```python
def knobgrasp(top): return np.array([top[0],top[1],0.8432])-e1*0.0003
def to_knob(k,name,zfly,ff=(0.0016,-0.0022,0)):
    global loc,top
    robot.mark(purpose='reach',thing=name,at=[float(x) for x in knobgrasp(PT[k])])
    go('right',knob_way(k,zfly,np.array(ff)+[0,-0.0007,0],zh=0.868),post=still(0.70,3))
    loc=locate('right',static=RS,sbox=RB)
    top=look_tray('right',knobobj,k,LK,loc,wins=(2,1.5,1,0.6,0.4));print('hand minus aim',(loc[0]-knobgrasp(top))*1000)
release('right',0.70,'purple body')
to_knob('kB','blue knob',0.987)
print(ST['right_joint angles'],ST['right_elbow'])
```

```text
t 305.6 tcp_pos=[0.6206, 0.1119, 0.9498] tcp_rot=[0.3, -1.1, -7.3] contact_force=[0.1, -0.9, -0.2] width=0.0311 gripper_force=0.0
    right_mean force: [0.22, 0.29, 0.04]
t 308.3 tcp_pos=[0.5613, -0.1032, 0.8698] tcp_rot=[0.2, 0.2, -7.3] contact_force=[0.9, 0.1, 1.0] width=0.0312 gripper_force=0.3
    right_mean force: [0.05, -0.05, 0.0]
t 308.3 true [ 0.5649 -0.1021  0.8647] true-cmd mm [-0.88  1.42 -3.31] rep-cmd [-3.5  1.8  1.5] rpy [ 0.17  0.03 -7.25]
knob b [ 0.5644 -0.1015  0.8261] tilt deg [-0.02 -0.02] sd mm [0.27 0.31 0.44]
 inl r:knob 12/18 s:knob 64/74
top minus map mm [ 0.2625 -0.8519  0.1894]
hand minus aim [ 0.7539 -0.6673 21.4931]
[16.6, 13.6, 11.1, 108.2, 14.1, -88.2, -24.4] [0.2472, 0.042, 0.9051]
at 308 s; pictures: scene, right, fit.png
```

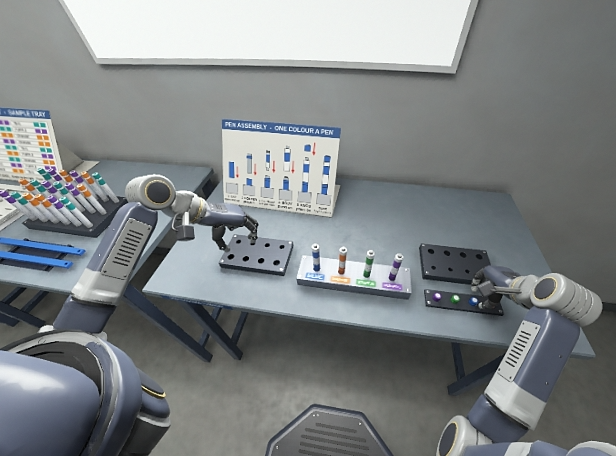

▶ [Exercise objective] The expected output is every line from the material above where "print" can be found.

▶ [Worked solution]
    top=look_tray('right',knobobj,k,LK,loc,wins=(2,1.5,1,0.6,0.4));print('hand minus aim',(loc[0]-knobgrasp(top))*1000)
print(ST['right_joint angles'],ST['right_elbow'])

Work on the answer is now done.